2006年4月2日

「神の秘められた計画」 エフェソの信徒への手紙3:14〜21

 “こういうわけで、わたしは御父の前にひざまずいて祈ります。御父から、天と地にあるすべての家族がその名を与えられています。どうか、御父が、その豊かな栄光に従い、その霊により、力をもってあなたがたの内なる人を強めて、信仰によってあなたがたの心の内にキリストを住まわせ、あなたがたを愛に根ざし、愛にしっかりと立つ者としてくださるように。また、あなたがたがすべての聖なる者たちと共に、キリストの愛の広さ、長さ、高さ、深さがどれほどであるかを理解し、人の知識をはるかに超えるこの愛を知るようになり、そしてついには、神の満ちあふれる豊かさのすべてにあずかり、それによって満たされるように。わたしたちの内に働く御力によって、わたしたちが求めたり、思ったりすることすべてを、はるかに超えてかなえることのおできになる方に、教会により、また、キリスト・イエスによって、栄光が世々限りなくありますように、アーメン。

 恵みを先取りする信仰は人生に大逆転をもたらします。

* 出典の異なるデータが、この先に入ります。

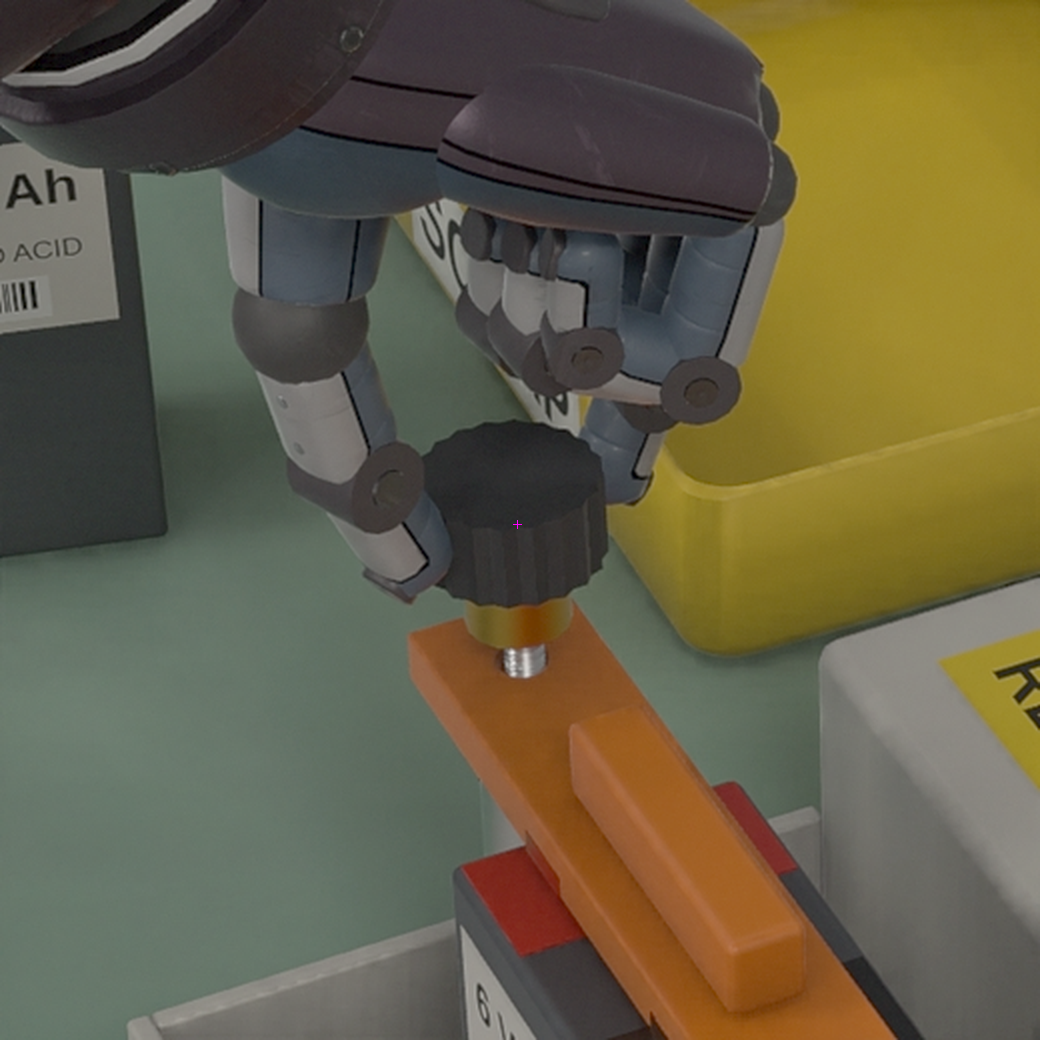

今まで大切だと思っていたものがそうではなく、見えなかった心の世界や愛することに価値があることを見出します。美しい文体で書かれたエフェソの信徒への手紙は、神の秘められた計画について語ります。 カイザリアかローマの牢獄でこの手紙を書いたパウロは、牢の外にいる人よりも自由で、束縛されているのに解放されている人でした。それは、パウロがカイザルの囚人ではなくキリストの囚人、自由の囚人であったからです。恵みに生きるパウロにとっての神の秘められた計画(奥義)とは、選ばれた神の民イスラエルと異邦人とを主イエスの十字架によって一つとする計画でした。それは、福音を信じた者全ての者がキリスト・イエスにおいて、約束されたものを一緒に受け継ぐ者、同じ体に属する者、同じ約束にあずかる者となることでした。以前の信徒の姿は、自分の過ちと罪のために死んでおり、神の怒りを受けるべき存在(2:1)、神から遠い存在(2:13)でした。しかし、今はキリストと共に復活し、天の王座につかせていただいた者、神に近い(2:13)存在なのだとパウロは言います。

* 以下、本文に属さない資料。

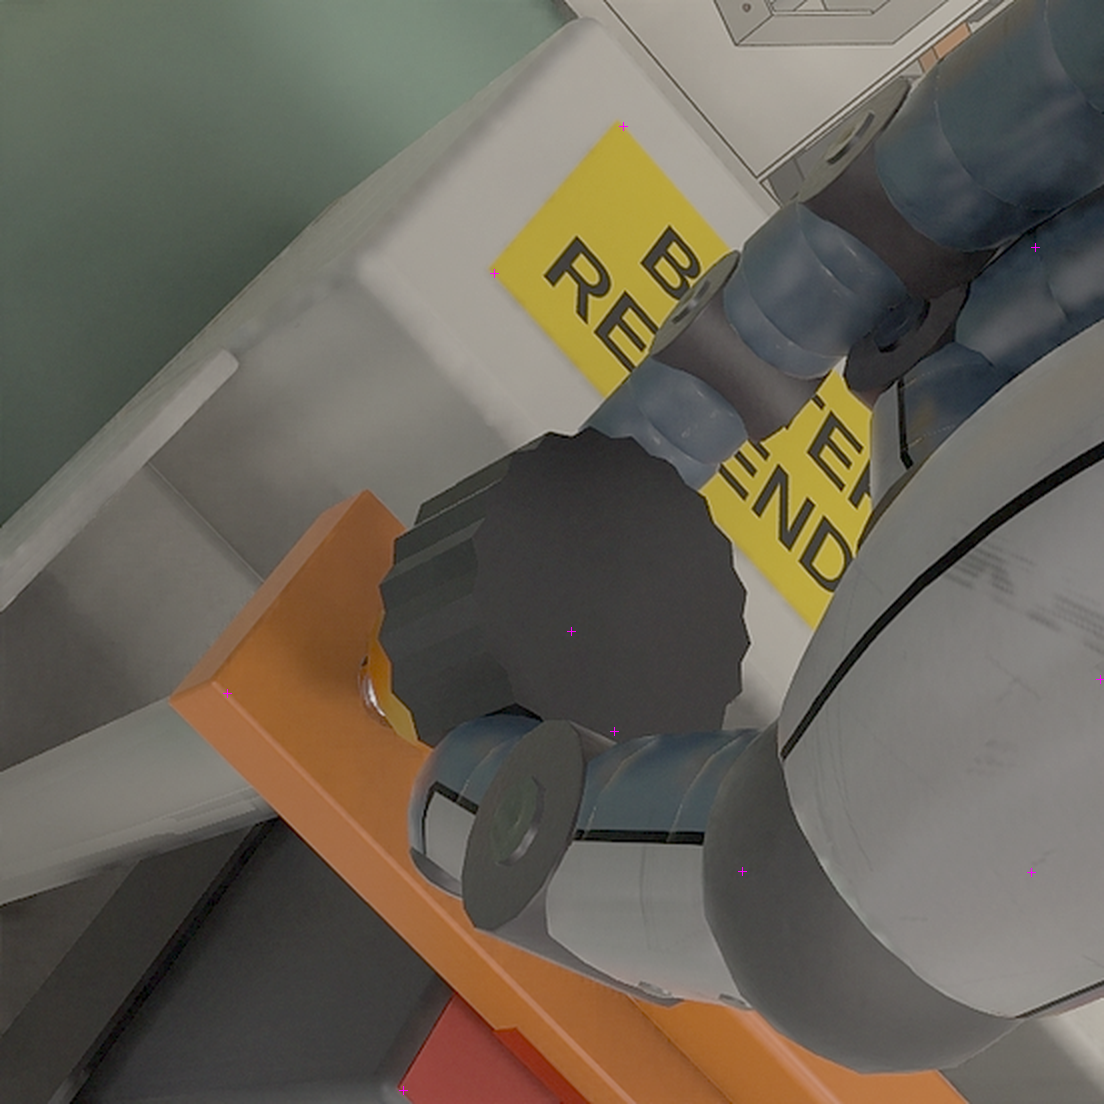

 人が他者と和合し生きていくことは難しいことです。今に生きる私たちにとっての神の秘められた計画とは、互いに相容れない私たち心を一つとするためにイエスさまを与え、敵意という隔ての壁を取り壊し二つのものをご自分において一人の新しい人に造り上げられることです(2:14)。その新しい創造の業がもたらされるために必要なことは、「栄光に従い、霊により力をもって内なる人が強められること」「信仰によって心の内にキリストに住んでいただくこと」「愛に根ざし、愛にしっかりと立つ者って行動する者になる」ことです。この世にあって「神の家族」となっていくことを願う私たちの教会は、内なるものが満たされ、強められ、祝福されて一つの体として機能していくのだと思います。バラバラだったものを一つにし、新しい共同体を造るために神はみ子イエスを私たちにお与えになりました。そのイエスさまの愛の広さ、長さ、高さ、深さがどれほどのものかを自分以外の人々との関係に生きることを通して私たちは知って歩むのです。神のもう一つの秘められた計画、それは人の知識をはるかに超えるキリストの愛を知り、神の満ち溢れる豊かさのすべてにあずかり、それによって私たちが満たされた者となっていくことです(3:19)。